Reviewer 1: Anonymous Reviewer 2: Anonymous

Round 1

Reviewer 1 Report

Pulmonary arterial hypertension is a progressive disease with high mortality. Although, current approved therapies showed improvements in quality of life and hemodynamic parameters, they have demonstrated only very limited beneficial effects on survival and disease progression. Thus, there is a pressing unmet need for more effective treatments of pulmonary arterial hypertension. Accumulating evidence suggests the role of autonomous nervous system

This is an excellent review of the current knowledge related to the involvement of autonomous nervous system and renin-angiotensin-aldosterone system in pulmonary hypertension and treatment strategies targeting both systems. The work is a very nice addition to the field and covers an area that is often overlooked. This review requires only very minor modifications before publication.

Minor

As the renin-angiotensin-aldosterone system does not belong to the autonomous nervous system, I would suggest to modify the title of the manuscript.

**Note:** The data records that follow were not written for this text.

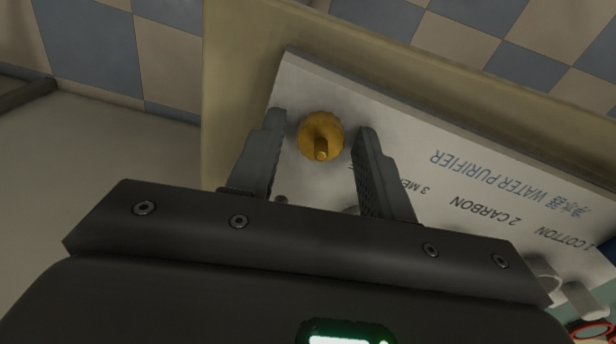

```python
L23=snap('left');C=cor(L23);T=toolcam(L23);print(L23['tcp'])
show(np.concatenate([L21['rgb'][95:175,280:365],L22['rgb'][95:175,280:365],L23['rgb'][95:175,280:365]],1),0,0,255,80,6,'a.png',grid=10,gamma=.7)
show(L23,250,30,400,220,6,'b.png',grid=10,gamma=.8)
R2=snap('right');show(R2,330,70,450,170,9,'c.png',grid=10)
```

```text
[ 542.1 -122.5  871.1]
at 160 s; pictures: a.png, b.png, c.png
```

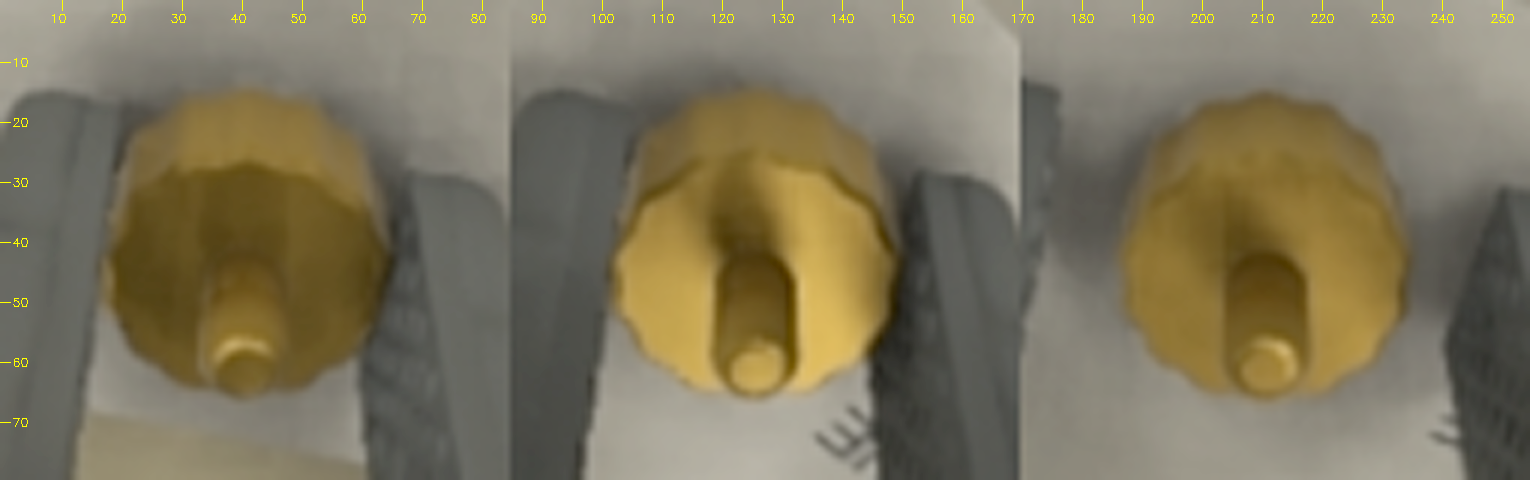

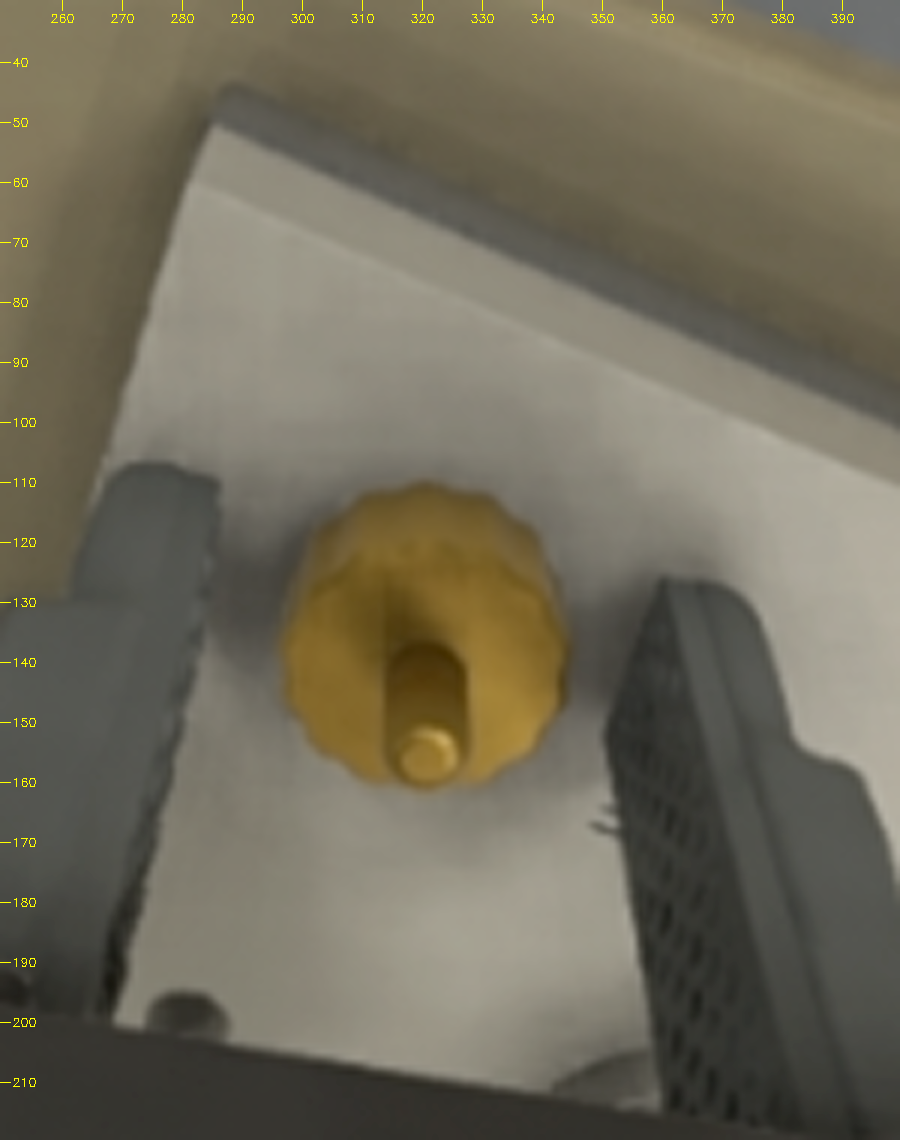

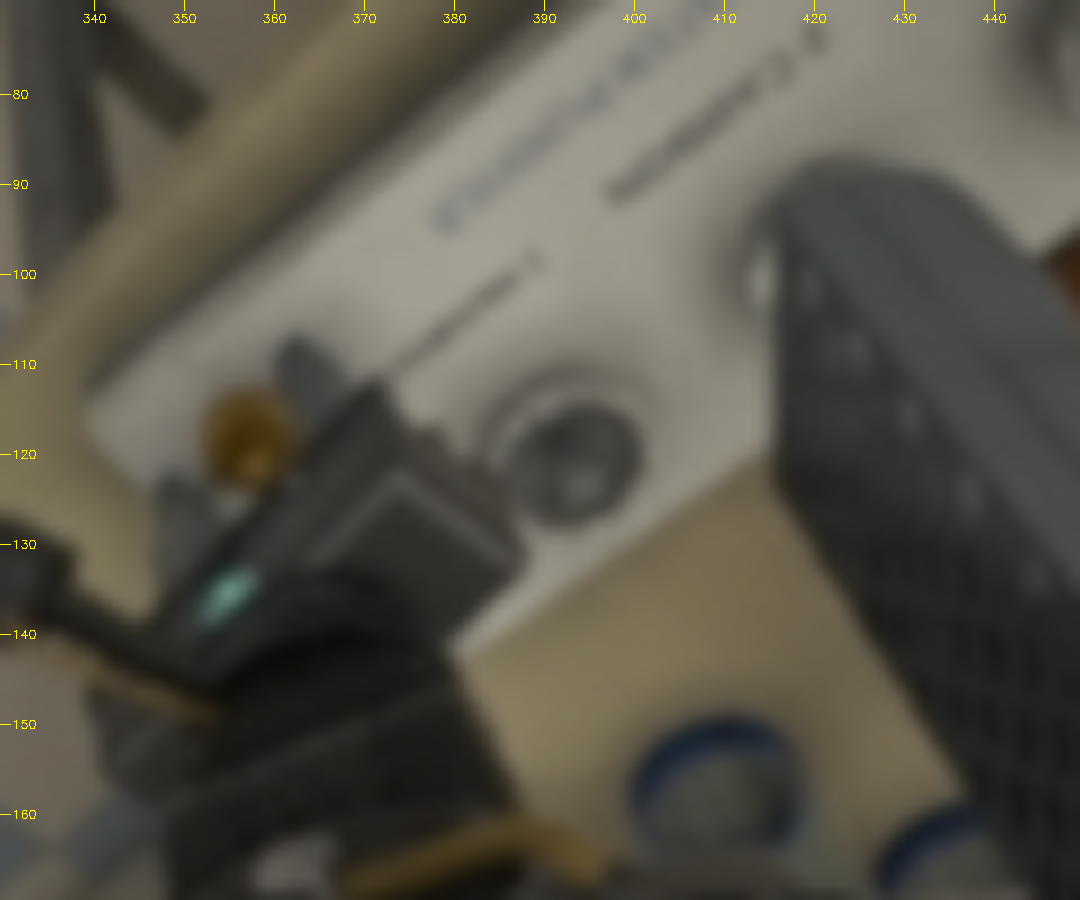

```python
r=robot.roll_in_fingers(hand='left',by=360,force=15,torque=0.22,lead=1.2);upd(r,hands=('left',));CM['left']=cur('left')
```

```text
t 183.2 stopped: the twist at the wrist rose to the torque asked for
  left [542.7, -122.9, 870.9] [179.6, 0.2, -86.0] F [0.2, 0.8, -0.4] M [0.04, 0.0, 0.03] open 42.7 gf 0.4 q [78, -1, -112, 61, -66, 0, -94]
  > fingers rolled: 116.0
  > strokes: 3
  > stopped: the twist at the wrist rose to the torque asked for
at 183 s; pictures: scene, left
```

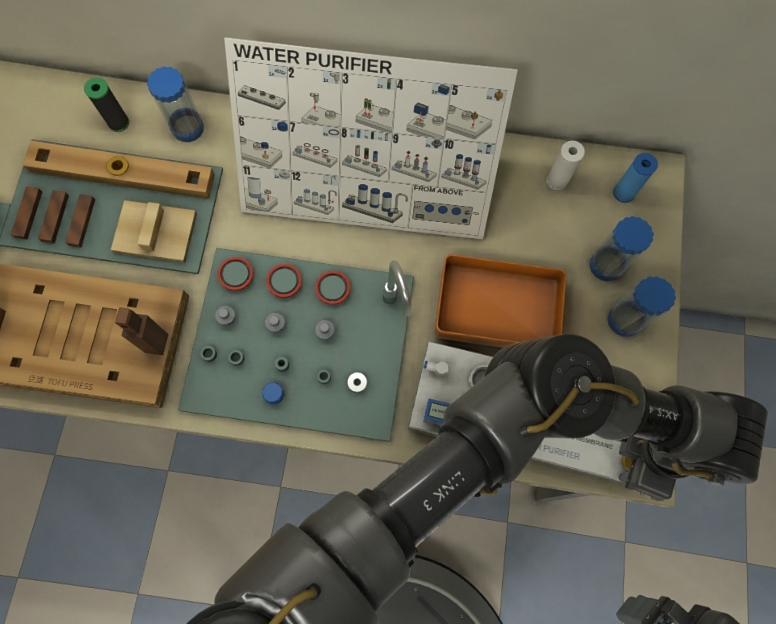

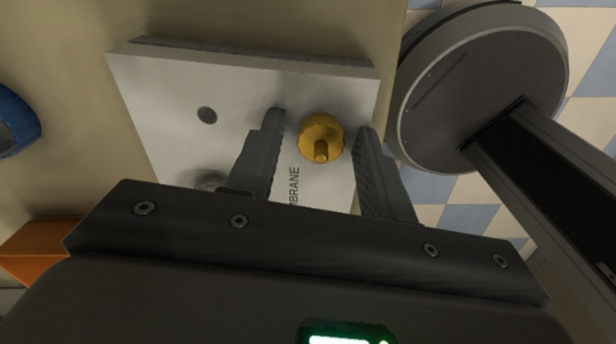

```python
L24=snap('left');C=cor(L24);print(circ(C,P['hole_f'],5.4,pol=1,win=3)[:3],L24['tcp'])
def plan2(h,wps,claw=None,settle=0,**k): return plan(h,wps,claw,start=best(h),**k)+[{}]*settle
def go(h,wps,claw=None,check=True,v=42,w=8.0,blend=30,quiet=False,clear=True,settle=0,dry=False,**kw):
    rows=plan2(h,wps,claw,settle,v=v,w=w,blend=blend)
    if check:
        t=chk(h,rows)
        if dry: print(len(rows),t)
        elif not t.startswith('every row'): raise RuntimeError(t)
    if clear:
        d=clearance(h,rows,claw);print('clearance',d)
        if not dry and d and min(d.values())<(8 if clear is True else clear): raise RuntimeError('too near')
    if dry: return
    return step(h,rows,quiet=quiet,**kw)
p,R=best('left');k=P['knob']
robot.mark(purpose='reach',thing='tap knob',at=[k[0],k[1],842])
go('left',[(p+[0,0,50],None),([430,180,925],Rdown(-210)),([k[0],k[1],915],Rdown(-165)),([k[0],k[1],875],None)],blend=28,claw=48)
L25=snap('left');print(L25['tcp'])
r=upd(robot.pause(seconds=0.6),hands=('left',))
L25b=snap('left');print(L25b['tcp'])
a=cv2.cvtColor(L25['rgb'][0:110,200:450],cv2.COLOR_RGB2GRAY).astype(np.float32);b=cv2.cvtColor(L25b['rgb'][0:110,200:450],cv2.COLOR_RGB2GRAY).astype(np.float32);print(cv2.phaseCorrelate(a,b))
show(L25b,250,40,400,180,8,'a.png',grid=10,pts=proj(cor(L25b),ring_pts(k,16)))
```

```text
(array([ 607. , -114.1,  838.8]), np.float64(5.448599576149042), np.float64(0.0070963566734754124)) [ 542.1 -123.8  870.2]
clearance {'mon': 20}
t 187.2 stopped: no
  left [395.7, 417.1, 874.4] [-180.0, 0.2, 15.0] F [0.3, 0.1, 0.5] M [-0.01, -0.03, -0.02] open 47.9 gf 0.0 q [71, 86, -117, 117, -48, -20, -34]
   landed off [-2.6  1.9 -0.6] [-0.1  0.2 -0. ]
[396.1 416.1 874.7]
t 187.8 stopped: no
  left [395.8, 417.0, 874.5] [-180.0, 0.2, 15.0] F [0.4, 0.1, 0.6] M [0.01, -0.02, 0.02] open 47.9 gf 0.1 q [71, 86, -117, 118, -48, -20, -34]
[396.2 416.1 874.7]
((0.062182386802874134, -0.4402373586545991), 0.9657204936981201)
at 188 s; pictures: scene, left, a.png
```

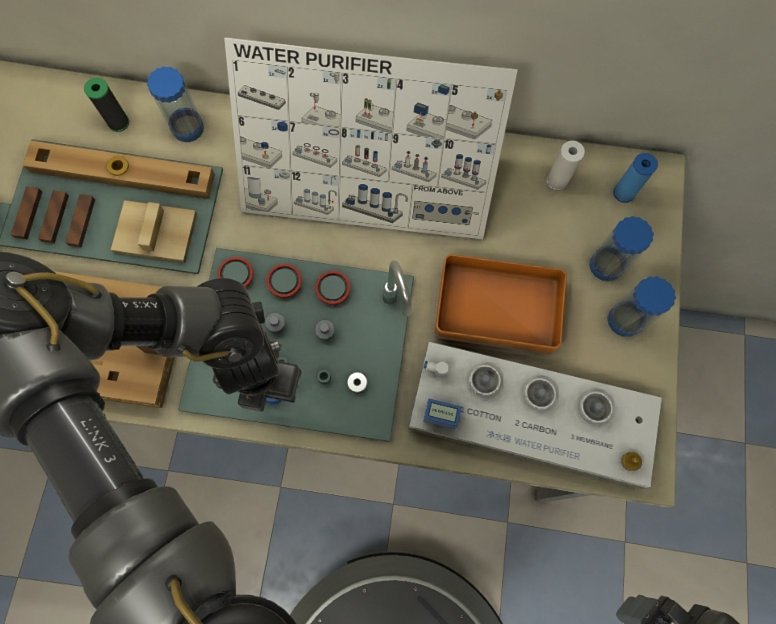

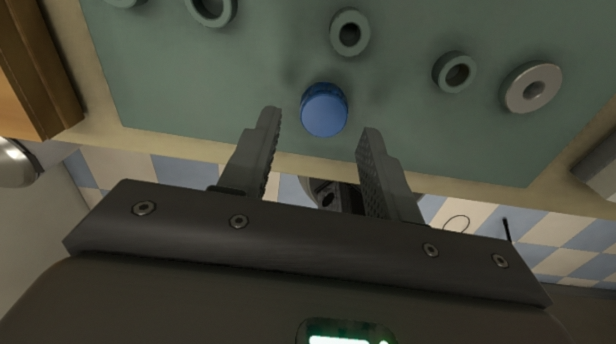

In order to be more specific, I would suggest to write “pulmonary vascular remodeling” instead of “lung remodeling” (lines 454 and 455).

Author Response

Please see the attachment

Author Response File: Author Response.pdf

Reviewer 2 Report

This is a well written, in-depth review article summarizing ANS targeted potential therapies in PH.  It is well organized with pathobiology clearly explained prior to reviewing experimental and clinical trial potential therapies. This review article thoughtfully captures the most up to date data along with their limitations as well as provides theories for discrepant or contradictory findings. It conveys a promising outlook for ANS targeted therapies, particularly with PADN, and offers insight on work that needs to be done to advance this discipline of therapies.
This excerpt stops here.